It’s hard to see how this kind of deadpan humor and petty-ante struggle could work in Waititi’s latest project, directing the new adventures of the Marvel Cinematic Universe’s god of thunder in 2017’s Thor: Ragnarok. But viewers can get a first clue from Waititi’s latest New Zealand box-office smash, Hunt For The Wilderpeople, which starts with that familiar petty frustration, and expands into a rip-roaring ’80s-style action-comedy. Wilderpeople, which is loosely based on Barry Crump’s New Zealand classic adventure novel Wild Pork And Watercress, is Waititi’s most complete, polished movie to date. It’s also a bigger film than anything he’s made so far. But it still has his distinctive voice, a mixture of straight-faced absurdity and broad, outsized self-delusion. And it clearly shows how his style can scale up without losing its distinction. Like What We Do In The Shadows, Wilderpeople is laugh-out-loud funny and full of left-turn surprises. It just changes Waititi’s alchemy by bringing in a character who jumps energetically into the challenges the world throws at him.
That character is Ricky Baker (Julian Dennison), a sullen 12-year-old orphan who's been bounced around the foster-care system so often that he responds to his latest adoptive family, Bella (Rima Te Wiata) and Hector (Sam Neill), by wearily getting straight back into the police car that brought him to their rural New Zealand farm, and waiting to be delivered somewhere else. He's a pudgy kid who wears a series of loud hoodies, and is obsessed with Tupac Shakur and being "gangster." In other words, he's a stereotype. But as he settles in at the farm and responds to Bella's frank, no-nonsense affection, he reveals himself as the kind of character Waititi excels at creating: self-confident in a frank, flat way, a little full of his own self-mythologizing, and desperately needy, even though he doesn't know how to acknowledge it. Just watching him interact with Bella and Hec would have been enough for a movie on its own: when his 13th birthday rolls around, and Bella celebrates with a silly little song played on a tabletop keyboard, Ricky's willingness to sing along instead of cringing with embarrassment says everything about how young he is, and how, in spite of appearances, the world hasn't really beaten him down. He's a sweet kid, and watching him blossom is fun all on its own.

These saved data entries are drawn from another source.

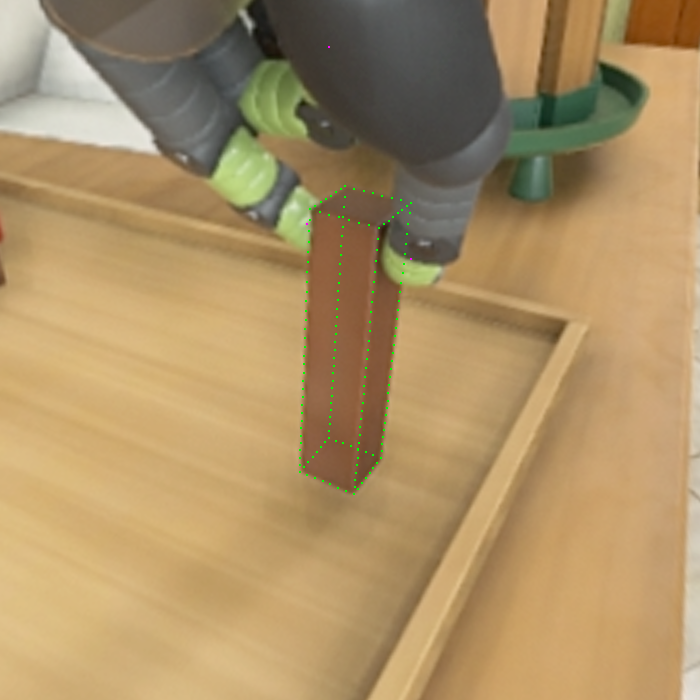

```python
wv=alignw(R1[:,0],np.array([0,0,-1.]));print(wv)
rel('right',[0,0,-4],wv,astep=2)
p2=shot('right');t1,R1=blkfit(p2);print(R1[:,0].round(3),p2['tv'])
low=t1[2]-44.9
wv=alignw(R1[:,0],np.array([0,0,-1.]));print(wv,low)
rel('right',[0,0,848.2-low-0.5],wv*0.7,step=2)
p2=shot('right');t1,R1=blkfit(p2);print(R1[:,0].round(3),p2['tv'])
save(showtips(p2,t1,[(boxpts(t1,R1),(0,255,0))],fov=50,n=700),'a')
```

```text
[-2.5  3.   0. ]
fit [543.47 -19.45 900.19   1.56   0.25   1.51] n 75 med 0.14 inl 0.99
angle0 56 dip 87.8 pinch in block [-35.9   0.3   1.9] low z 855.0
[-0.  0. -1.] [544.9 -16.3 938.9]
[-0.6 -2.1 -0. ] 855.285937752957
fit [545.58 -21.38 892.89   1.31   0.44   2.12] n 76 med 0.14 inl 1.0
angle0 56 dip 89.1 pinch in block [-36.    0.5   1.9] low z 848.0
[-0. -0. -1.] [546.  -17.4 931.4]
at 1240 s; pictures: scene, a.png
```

But then circumstances send Hec and Ricky out into the beautiful environs of the New Zealand bush together, on the run from snappish child-welfare worker Paula (Rachel House), who's judged Ricky as a troublesome delinquent. Wilderpeople starts to look like a familiar story about a crotchety old fart and a plucky young orphan who make each other's lives better, after some mismatched-buddy jousting and a series of big calamities. But Waititi's brand of humor is dry and specific, and it lives in the details, like a scene where Paula and Ricky argue over which of them is the Terminator, and which is the weak, helpless, first-movie Sarah Connor. That's a typical bit of ridiculous banter for Wilderpeople, which frequently reveals its adults as more childish than the kids. It's also one of the many ways the film acknowledges pop culture, and the way people define themselves around it.

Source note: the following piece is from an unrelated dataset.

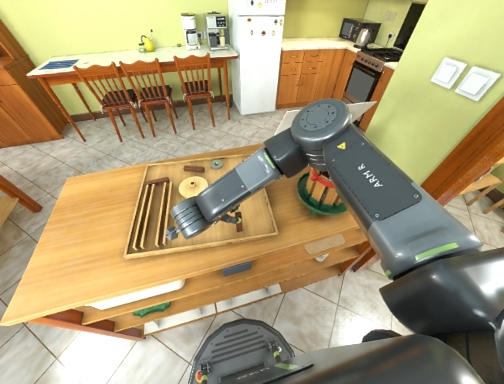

Neill is entirely enjoyable as a grumpy recluse, but Dennison is even more impressive in the way he hovers convincingly at the border of childhood, while trying to appear older. This is a film about people who've created certain images of themselves — Hec as a self-sufficient, silent loner; Ricky as a hyper-verbal, competent outlaw; Paula as a child-saving Terminator — but keep running up against their own limitations. It might be tragic, if it wasn't so sharply drawn, and if it weren't played so well for laughs. Neill and Dennison have an excellent comic timing, helped along by sharp, bouncy editing and a playful camera. Waititi keeps the pacing spritely for most of the film, and he manages action with an eye both for clear close-up conflict and the big picture.
(The Orchard)
There's a weird lumpiness to Wilderpeople's timeline, though. The story abruptly skips many weeks at what seems like a crucial point in the story, then zips forward by months without warning. It sometimes feels streamlined at the characters' expense, especially as Hec and Ricky go from childish one-upsmanship to competent partners. And the big ending action sequence arrives arbitrarily and abruptly, and on a fairly unlikely large scale. The soundtrack also seems arbitrary, jumping from a haunting choral number over the opening shots to the full-ahead charge of Nina Simone's "Sinnerman" over a chase sequence, and from Leonard Cohen's mournful "Song Of The French Partisan" to a strange madrigal-ish keyboard score when Ricky wanders out on his own. Waititi likes practical, grounded gags that jump rapidly from gravity or hilarity, but the soundtrack's leaps are harder to follow than the tonal shifts.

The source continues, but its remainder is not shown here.